SSC Atlantic tests new indoor gunshot detection system for DoD

16 October 2018 (Last Updated October 16th, 2018 18:33)

The US Space and Naval Warfare Systems Center (SSC) Atlantic team is testing, examining and evaluating a commercial-grade indoor gunshot detection system (IGDS) for the US Department of Defense (DoD).

SSC Atlantic tests new indoor gunshot detection system for DoD
The SSC Atlantic team performs a live fire demonstration with 628th Security Forces Squadron personnel.

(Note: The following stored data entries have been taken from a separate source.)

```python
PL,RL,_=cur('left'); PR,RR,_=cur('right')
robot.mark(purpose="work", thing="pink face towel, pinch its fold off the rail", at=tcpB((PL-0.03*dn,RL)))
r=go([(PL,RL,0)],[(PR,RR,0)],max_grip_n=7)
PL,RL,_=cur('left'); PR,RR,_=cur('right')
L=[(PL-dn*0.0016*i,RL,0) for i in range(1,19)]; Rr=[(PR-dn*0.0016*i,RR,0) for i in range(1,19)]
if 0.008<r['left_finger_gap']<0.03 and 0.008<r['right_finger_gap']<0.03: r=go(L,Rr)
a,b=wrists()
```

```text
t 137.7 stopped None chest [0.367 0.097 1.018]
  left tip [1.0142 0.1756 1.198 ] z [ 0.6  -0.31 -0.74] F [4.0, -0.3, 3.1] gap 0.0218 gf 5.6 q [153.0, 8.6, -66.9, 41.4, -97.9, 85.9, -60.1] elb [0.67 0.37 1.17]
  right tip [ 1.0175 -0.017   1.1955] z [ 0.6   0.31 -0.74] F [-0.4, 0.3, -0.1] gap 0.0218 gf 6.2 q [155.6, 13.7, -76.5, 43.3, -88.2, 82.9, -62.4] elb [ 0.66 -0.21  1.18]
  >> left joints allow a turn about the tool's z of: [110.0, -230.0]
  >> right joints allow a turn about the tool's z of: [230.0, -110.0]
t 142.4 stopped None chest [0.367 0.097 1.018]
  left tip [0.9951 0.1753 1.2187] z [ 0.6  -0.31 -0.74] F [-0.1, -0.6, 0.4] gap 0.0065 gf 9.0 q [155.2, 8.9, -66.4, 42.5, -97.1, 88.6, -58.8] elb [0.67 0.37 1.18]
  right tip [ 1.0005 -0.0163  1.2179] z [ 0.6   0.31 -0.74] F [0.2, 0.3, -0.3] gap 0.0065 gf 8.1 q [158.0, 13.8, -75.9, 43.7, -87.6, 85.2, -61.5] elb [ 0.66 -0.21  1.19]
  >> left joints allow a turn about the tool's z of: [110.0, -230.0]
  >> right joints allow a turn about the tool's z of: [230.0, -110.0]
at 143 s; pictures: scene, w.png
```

Credit: U.S. Navy photo by Joe Bullinger/Released.

The US Space and Naval Warfare Systems Center (SSC) Atlantic team is testing, examining and evaluating a commercial-grade indoor gunshot detection system (IGDS) for the US Department of Defense (DoD).

The project is being carried out under an Office of the Under Secretary of Defense sponsored initiative focused on active shooter detection.

Once successfully tested, the commercial-grade IGDS technology could be potentially used across all DoD facilities.

The technology has been designed to provide first responders with real-time notifications of gunshot incidents in a facility in order to facilitate a quick response.

Many of the systems can also provide important data on shooter location and movement to the security personnel.

“In the office type environment, cubicles are specifically designed to absorb and dampen sound and common office space furnishings can create blind spots and dampen the acoustics.”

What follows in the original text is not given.